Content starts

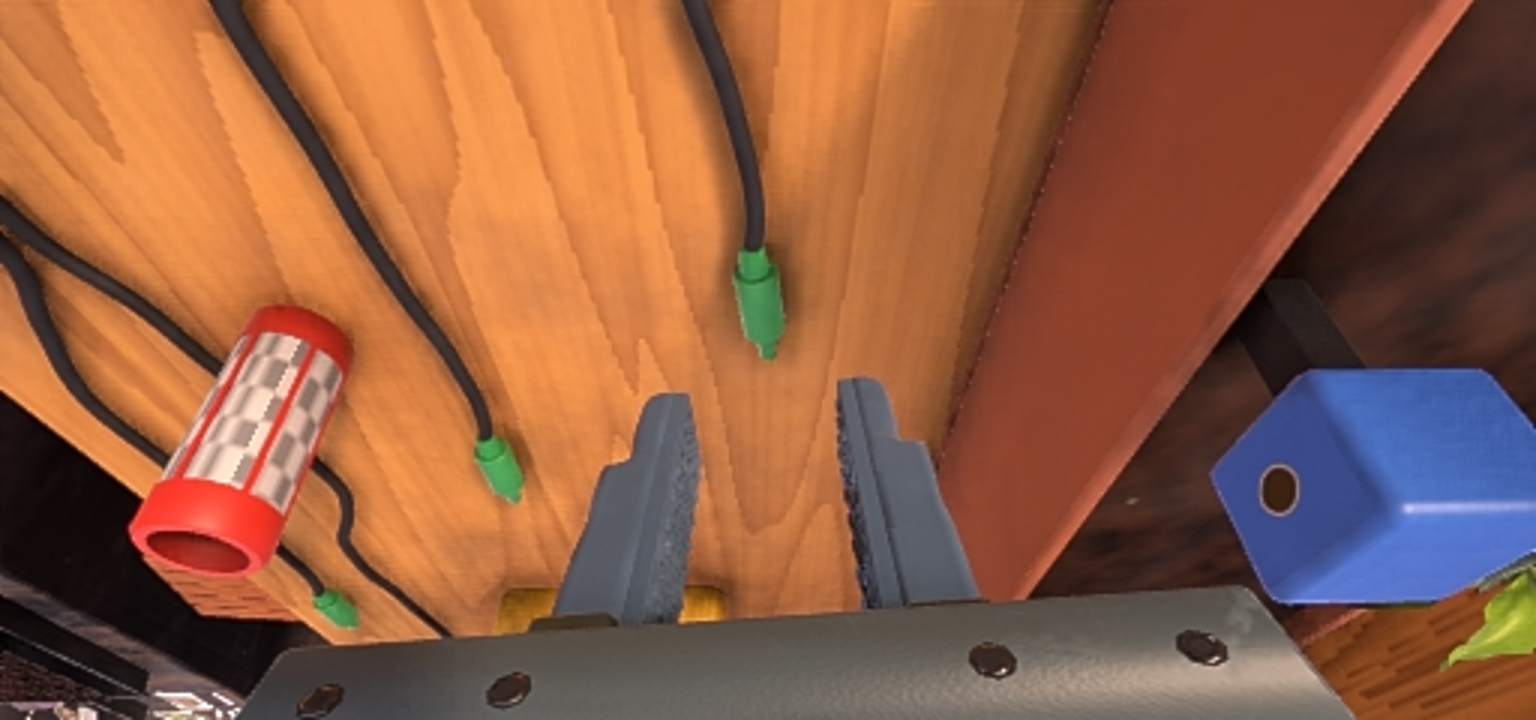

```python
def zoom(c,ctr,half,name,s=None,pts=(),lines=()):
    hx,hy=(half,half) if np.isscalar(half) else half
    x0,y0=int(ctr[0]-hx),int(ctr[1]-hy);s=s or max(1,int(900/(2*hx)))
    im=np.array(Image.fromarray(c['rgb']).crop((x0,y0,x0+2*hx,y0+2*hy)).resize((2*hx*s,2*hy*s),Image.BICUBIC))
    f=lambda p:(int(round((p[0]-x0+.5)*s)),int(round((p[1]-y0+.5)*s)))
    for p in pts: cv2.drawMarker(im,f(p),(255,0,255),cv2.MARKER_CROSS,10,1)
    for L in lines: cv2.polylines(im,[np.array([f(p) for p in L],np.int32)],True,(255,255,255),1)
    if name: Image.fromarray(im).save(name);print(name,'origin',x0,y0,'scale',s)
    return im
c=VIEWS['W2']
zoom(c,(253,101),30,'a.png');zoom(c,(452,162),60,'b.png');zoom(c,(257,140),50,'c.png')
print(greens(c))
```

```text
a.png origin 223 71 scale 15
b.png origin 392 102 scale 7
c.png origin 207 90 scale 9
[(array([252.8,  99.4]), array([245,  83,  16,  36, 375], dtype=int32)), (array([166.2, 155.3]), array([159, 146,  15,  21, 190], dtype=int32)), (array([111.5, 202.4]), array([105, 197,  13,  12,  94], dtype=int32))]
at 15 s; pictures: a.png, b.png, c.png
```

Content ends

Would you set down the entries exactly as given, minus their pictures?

```python
def zoom(c,ctr,half,name,s=None,pts=(),lines=()):
    hx,hy=(half,half) if np.isscalar(half) else half
    x0,y0=int(ctr[0]-hx),int(ctr[1]-hy);s=s or max(1,int(900/(2*hx)))
    im=np.array(Image.fromarray(c['rgb']).crop((x0,y0,x0+2*hx,y0+2*hy)).resize((2*hx*s,2*hy*s),Image.BICUBIC))
    f=lambda p:(int(round((p[0]-x0+.5)*s)),int(round((p[1]-y0+.5)*s)))
    for p in pts: cv2.drawMarker(im,f(p),(255,0,255),cv2.MARKER_CROSS,10,1)
    for L in lines: cv2.polylines(im,[np.array([f(p) for p in L],np.int32)],True,(255,255,255),1)
    if name: Image.fromarray(im).save(name);print(name,'origin',x0,y0,'scale',s)
    return im
c=VIEWS['W2']
zoom(c,(253,101),30,'a.png');zoom(c,(452,162),60,'b.png');zoom(c,(257,140),50,'c.png')
print(greens(c))
```

```text
a.png origin 223 71 scale 15
b.png origin 392 102 scale 7
c.png origin 207 90 scale 9
[(array([252.8,  99.4]), array([245,  83,  16,  36, 375], dtype=int32)), (array([166.2, 155.3]), array([159, 146,  15,  21, 190], dtype=int32)), (array([111.5, 202.4]), array([105, 197,  13,  12,  94], dtype=int32))]
at 15 s; pictures: a.png, b.png, c.png
```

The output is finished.